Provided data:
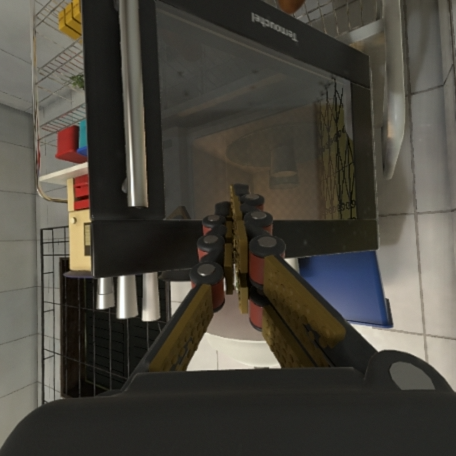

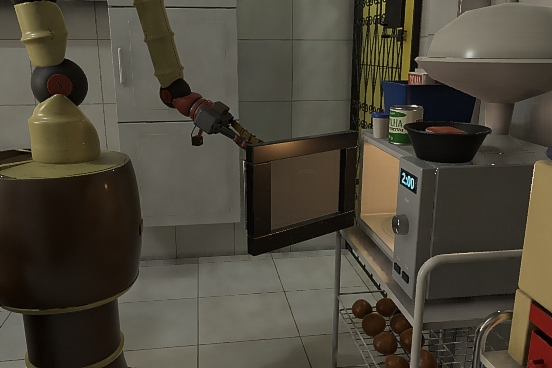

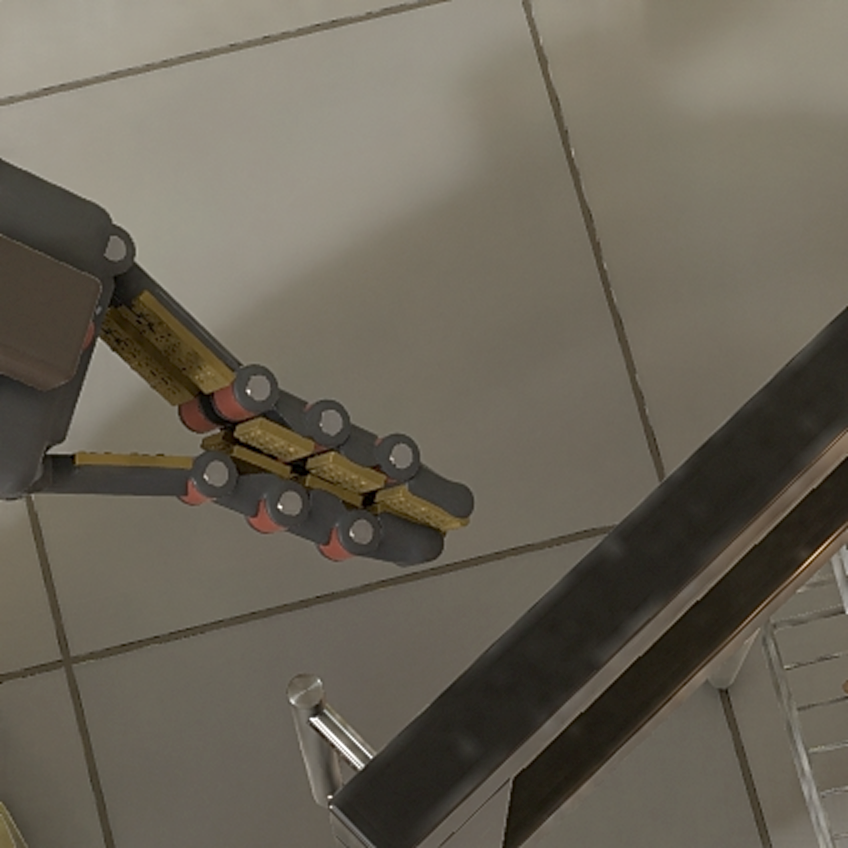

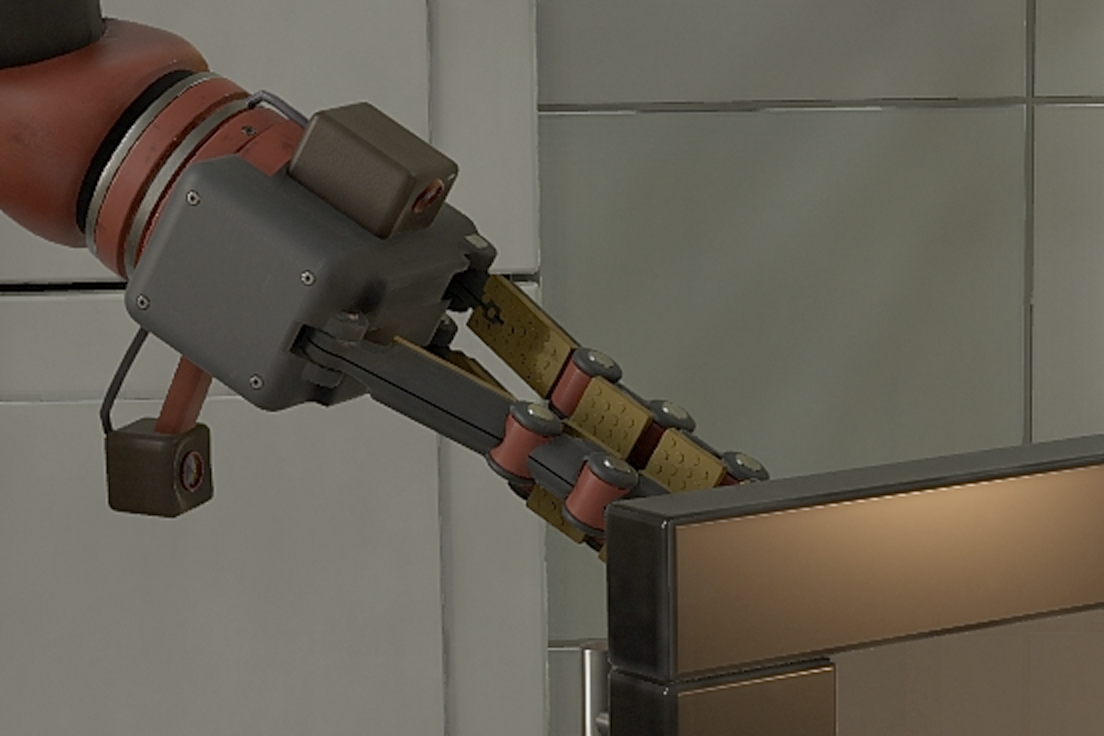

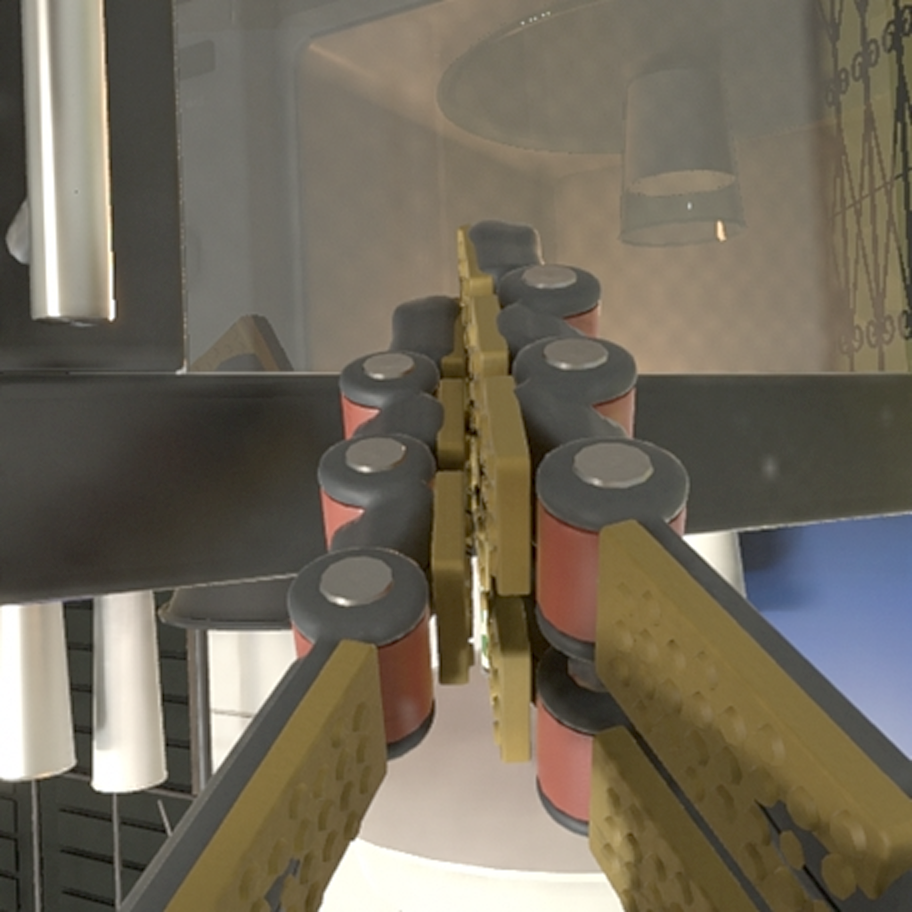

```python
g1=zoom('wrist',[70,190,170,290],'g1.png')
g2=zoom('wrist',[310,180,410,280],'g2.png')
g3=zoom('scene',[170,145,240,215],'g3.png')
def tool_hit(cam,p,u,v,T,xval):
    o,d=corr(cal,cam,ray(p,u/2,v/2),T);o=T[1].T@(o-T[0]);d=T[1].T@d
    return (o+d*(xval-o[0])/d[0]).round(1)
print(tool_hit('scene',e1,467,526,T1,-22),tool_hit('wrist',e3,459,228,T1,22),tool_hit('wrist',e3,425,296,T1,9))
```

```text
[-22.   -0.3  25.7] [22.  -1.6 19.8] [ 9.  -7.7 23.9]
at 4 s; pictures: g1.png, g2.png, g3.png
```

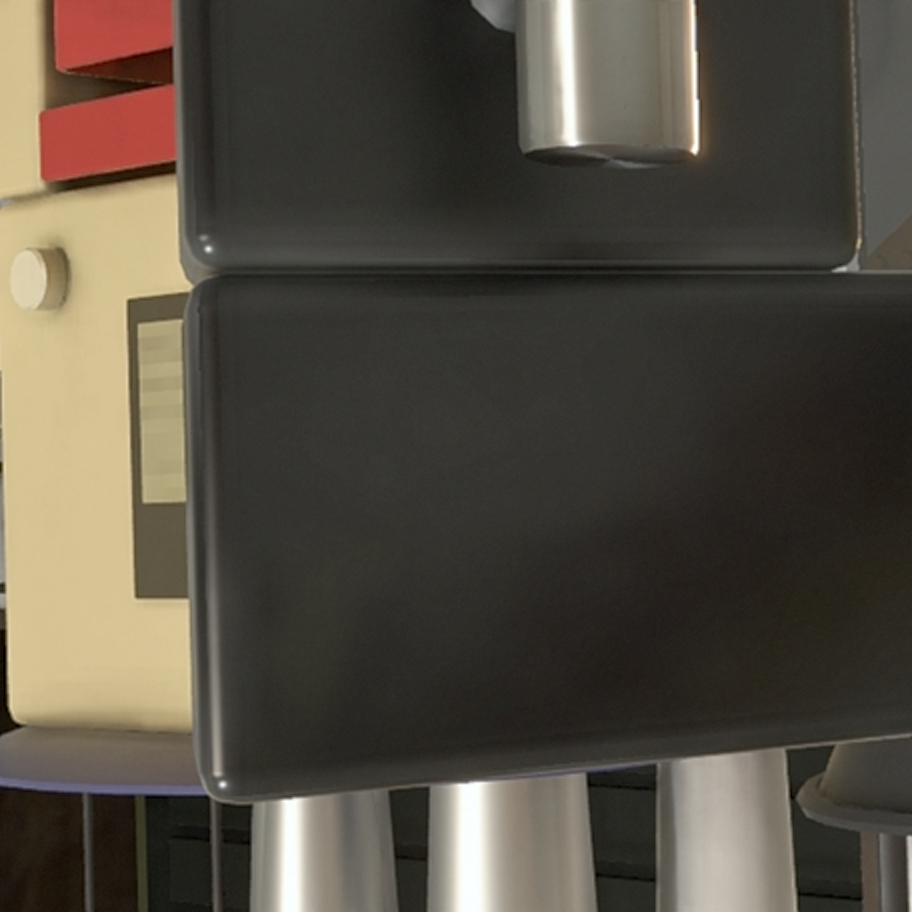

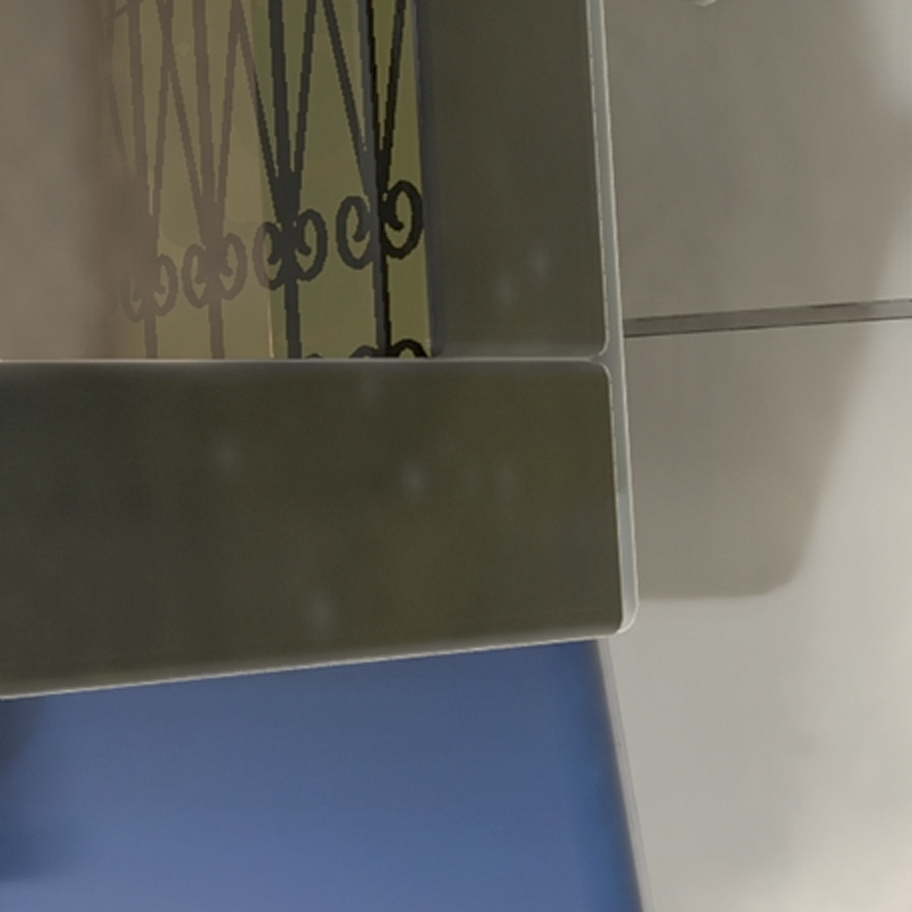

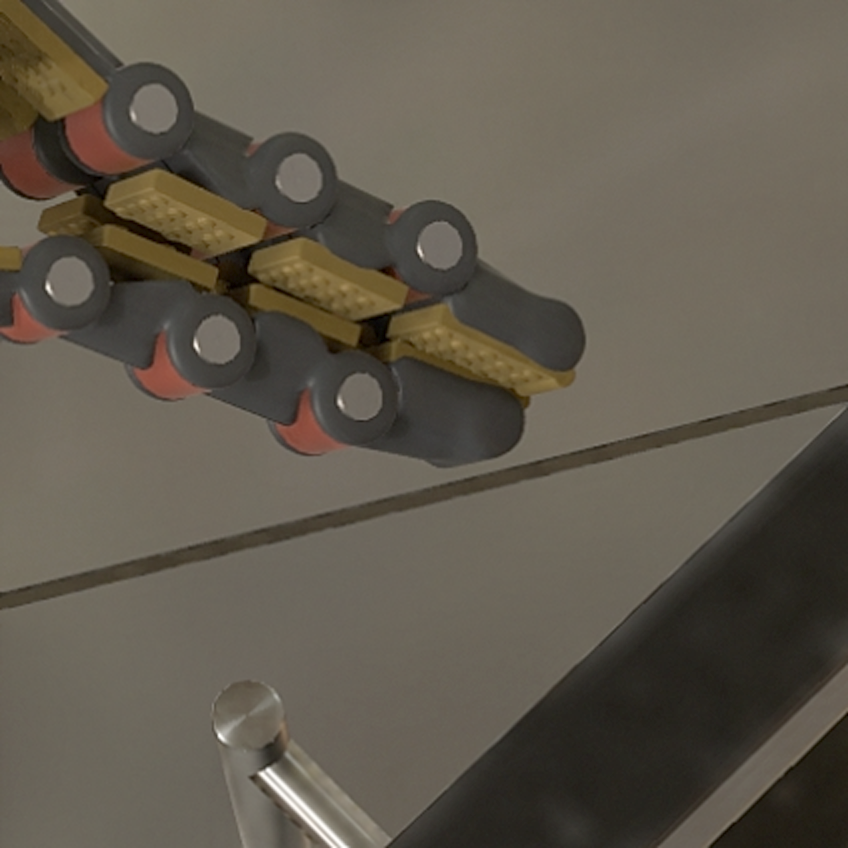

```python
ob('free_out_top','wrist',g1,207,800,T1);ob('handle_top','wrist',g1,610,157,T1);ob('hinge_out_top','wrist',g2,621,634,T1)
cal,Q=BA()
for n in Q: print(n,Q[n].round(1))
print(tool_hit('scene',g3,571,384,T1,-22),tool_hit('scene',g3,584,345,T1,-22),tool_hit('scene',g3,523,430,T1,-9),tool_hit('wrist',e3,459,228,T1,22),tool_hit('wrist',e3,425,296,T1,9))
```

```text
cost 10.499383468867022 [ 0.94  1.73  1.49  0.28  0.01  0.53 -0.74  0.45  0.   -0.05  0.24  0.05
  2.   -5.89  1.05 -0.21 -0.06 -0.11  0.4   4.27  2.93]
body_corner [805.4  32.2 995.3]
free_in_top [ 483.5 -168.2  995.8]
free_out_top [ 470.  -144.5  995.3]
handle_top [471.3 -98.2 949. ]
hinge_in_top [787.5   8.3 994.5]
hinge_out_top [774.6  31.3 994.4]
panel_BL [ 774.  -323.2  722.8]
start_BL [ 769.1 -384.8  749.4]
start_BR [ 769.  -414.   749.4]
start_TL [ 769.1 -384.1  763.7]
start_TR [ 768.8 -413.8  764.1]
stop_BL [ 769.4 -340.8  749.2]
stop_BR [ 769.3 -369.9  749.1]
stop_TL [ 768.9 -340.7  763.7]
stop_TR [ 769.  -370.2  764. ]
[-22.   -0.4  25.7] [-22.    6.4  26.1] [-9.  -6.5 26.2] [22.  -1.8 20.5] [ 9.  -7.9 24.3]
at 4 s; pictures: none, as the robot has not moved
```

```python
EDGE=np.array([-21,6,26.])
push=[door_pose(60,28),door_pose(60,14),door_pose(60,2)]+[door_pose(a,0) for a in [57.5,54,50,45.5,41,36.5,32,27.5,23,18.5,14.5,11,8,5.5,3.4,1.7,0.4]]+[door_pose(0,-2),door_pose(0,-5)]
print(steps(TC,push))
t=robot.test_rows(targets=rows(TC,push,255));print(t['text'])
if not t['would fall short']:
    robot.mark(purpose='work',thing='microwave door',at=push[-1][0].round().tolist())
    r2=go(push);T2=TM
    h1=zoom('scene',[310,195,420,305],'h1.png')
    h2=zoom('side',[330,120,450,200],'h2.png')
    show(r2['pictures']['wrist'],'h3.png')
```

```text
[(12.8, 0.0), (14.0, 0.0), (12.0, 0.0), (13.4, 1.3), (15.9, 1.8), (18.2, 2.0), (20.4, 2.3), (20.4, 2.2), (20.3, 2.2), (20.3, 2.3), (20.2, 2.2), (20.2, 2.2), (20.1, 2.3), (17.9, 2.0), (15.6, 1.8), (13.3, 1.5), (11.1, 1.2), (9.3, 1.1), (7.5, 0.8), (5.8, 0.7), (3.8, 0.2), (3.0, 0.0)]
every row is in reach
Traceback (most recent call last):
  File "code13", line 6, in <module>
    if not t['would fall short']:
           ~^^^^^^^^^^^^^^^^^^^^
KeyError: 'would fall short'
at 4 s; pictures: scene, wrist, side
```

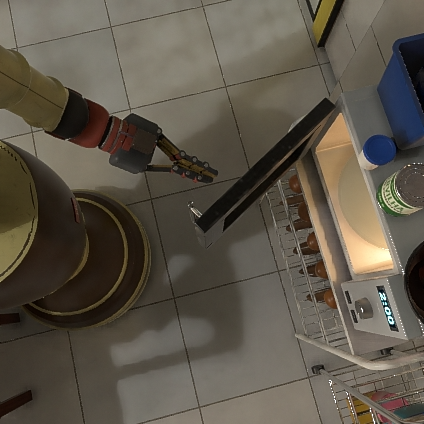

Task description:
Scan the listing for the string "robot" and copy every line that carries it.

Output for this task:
at 4 s; pictures: none, as the robot has not moved
t=robot.test_rows(targets=rows(TC,push,255));print(t['text'])
    robot.mark(purpose='work',thing='microwave door',at=push[-1][0].round().tolist())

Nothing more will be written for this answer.